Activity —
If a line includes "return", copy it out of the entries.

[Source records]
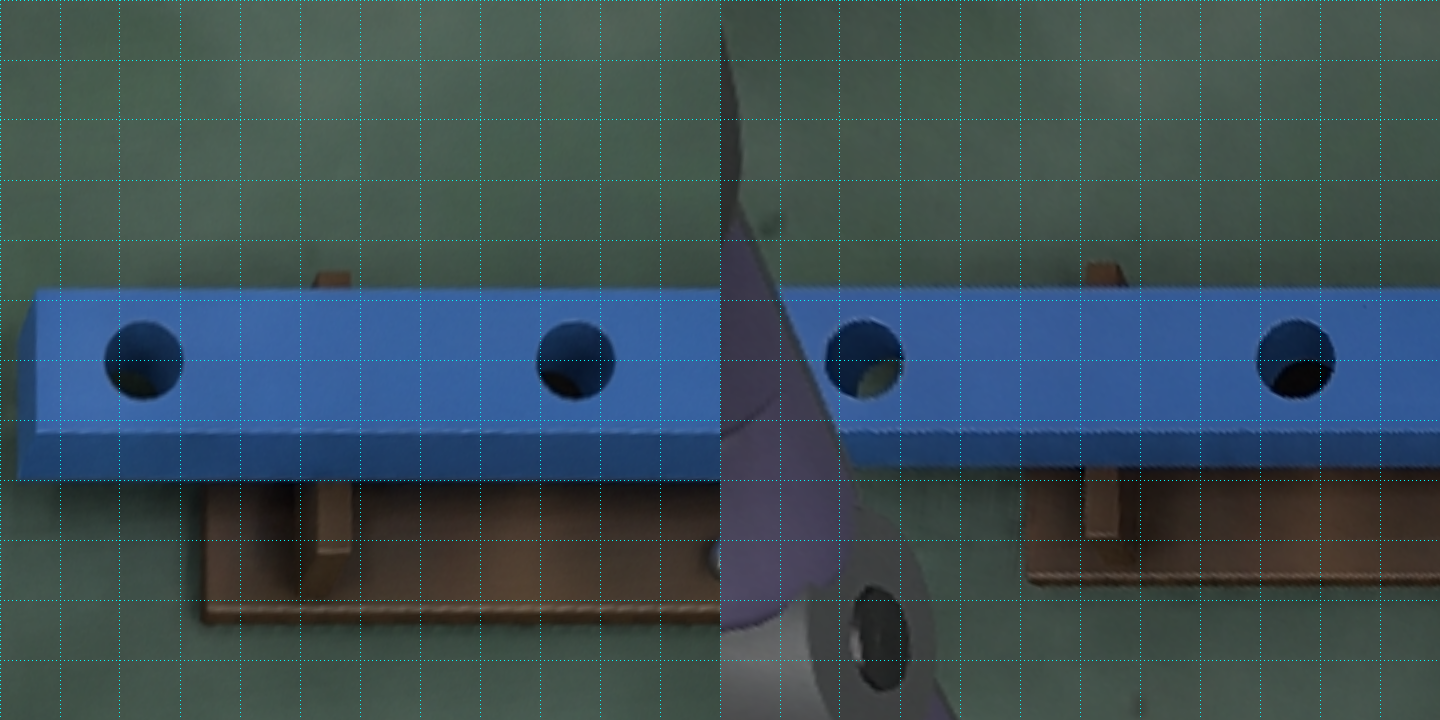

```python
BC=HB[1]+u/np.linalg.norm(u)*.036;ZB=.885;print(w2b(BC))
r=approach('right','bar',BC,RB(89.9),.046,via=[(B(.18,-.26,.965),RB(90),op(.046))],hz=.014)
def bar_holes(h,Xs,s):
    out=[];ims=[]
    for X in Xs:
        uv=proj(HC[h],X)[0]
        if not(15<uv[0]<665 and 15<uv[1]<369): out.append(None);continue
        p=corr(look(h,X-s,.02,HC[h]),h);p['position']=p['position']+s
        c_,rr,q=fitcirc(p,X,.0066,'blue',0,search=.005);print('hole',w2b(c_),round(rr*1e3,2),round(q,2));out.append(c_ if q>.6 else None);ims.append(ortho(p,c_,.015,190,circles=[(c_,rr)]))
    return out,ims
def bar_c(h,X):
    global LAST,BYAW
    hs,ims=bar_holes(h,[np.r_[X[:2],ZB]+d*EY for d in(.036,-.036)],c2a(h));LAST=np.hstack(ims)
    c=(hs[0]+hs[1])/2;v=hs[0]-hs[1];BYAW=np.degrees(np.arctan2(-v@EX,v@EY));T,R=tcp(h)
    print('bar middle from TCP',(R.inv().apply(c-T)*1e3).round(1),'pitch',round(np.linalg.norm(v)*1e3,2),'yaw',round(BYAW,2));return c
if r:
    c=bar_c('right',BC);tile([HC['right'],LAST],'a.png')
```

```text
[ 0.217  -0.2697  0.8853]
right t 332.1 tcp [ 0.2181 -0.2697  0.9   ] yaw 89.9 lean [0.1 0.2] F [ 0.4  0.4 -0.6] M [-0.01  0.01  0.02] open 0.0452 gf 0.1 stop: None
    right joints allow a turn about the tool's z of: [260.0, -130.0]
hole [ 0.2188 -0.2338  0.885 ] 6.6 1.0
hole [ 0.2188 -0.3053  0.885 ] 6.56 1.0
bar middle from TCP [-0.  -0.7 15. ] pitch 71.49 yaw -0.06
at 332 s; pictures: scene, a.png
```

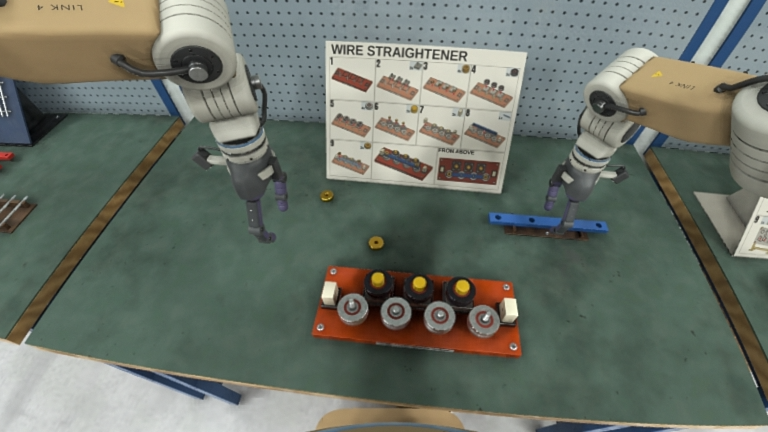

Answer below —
    return out,ims
    print('bar middle from TCP',(R.inv().apply(c-T)*1e3).round(1),'pitch',round(np.linalg.norm(v)*1e3,2),'yaw',round(BYAW,2));return c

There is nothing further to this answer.